Holographic currents in first order Gravity and finite Fefferman-Graham expansions

TL;DR

This paper explores holographic currents in Chern-Simons theories, deriving finite Fefferman-Graham expansions and boundary currents like stress tensor and spin current, confirming their Ward identities.

Contribution

It provides a new gauge fixing in five-dimensional Chern-Simons gravity that yields finite Fefferman-Graham expansions and explicitly constructs holographic boundary currents.

Findings

Holographic vector and chiral currents reproduce the chiral anomaly.

Finite Fefferman-Graham expansion achieved in 5D Chern-Simons gravity.

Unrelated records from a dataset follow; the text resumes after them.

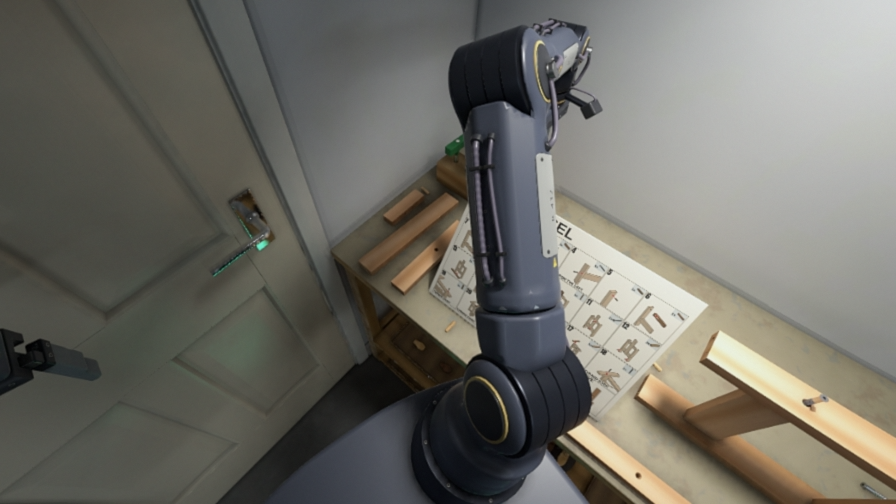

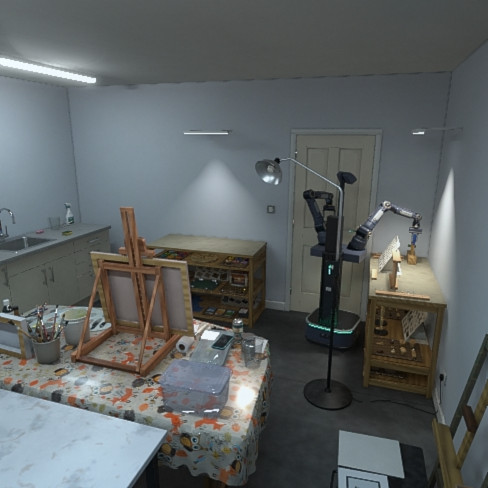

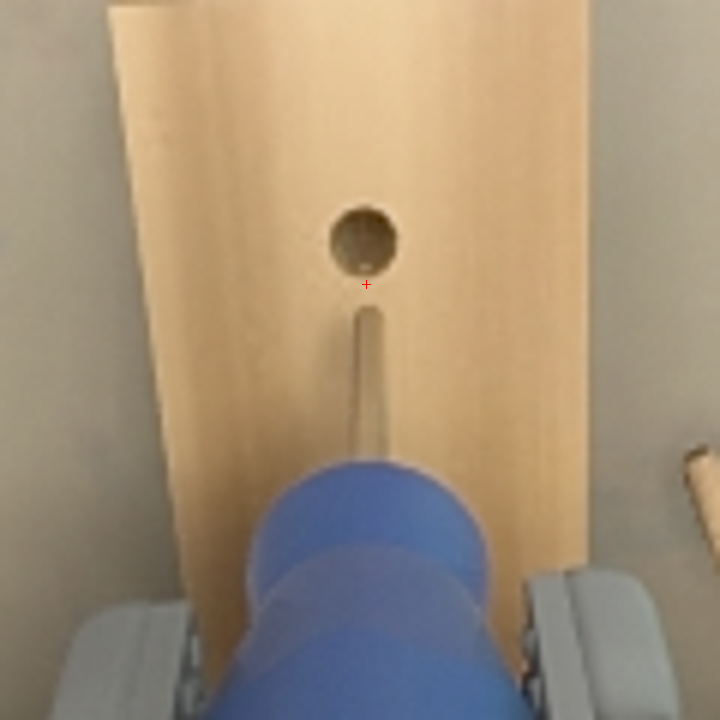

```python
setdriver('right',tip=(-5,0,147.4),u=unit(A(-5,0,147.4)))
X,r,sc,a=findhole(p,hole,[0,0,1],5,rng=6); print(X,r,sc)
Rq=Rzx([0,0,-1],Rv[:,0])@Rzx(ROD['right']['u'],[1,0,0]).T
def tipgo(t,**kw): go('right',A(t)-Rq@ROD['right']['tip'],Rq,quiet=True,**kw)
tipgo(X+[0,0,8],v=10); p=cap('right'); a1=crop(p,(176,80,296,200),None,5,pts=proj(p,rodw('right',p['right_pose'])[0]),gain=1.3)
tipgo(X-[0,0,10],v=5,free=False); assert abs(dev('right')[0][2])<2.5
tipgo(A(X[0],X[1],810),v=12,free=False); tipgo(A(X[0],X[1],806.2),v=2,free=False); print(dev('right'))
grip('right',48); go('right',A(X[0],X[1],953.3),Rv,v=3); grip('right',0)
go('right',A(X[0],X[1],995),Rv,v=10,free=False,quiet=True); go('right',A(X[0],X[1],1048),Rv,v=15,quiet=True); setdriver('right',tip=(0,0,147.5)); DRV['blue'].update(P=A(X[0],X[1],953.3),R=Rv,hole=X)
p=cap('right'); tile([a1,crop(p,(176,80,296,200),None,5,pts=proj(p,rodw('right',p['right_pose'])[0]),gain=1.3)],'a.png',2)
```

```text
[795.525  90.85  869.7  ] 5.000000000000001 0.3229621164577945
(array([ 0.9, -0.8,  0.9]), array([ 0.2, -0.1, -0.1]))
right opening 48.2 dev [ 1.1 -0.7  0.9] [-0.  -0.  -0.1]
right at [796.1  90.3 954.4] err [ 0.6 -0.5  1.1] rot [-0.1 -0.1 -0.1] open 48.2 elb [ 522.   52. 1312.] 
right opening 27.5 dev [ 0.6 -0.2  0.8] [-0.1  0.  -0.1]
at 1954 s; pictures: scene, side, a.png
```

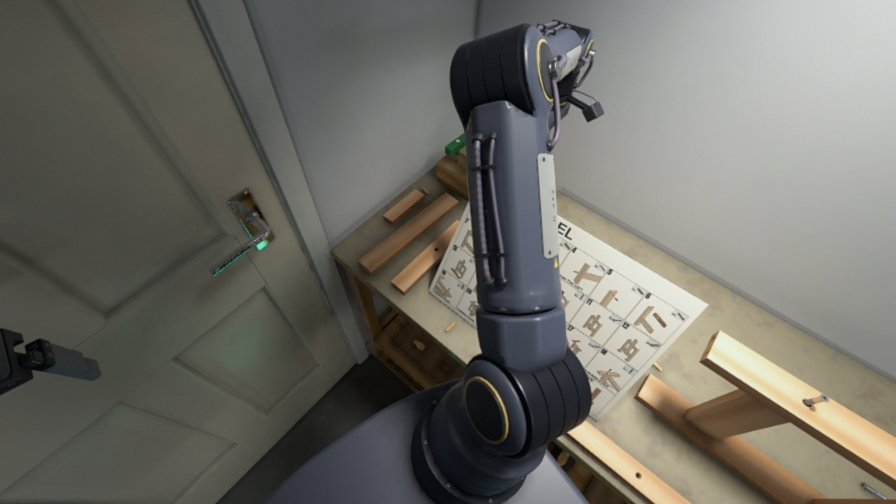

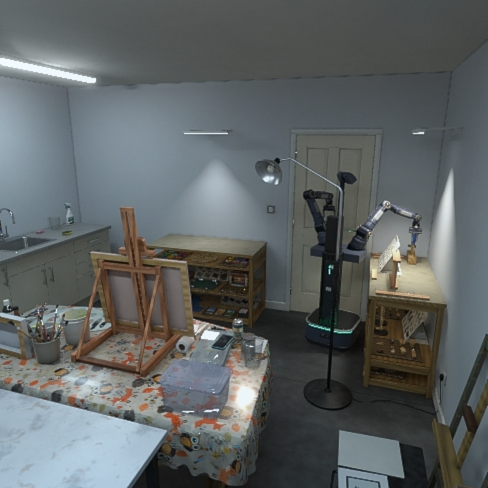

Derived boundary stress tensor and spin current satisfying Ward identities.

Abstract

We study the holographic currents associated to Chern-Simons theories. We start with an example in three dimensions and find the holographic representations of vector and chiral currents reproducing the correct expression for the chiral anomaly. In five dimensions, Chern-Simons theory for AdS group describes first order gravity and we show that there exists a gauge fixing leading to a finite Fefferman-Graham expansion. We derive the corresponding holographic currents, namely, the stress tensor and spin current which couple to the metric and torsional degrees of freedom at the boundary, respectively. We obtain the correct Ward identities for these currents by looking at the bulk constraint equations.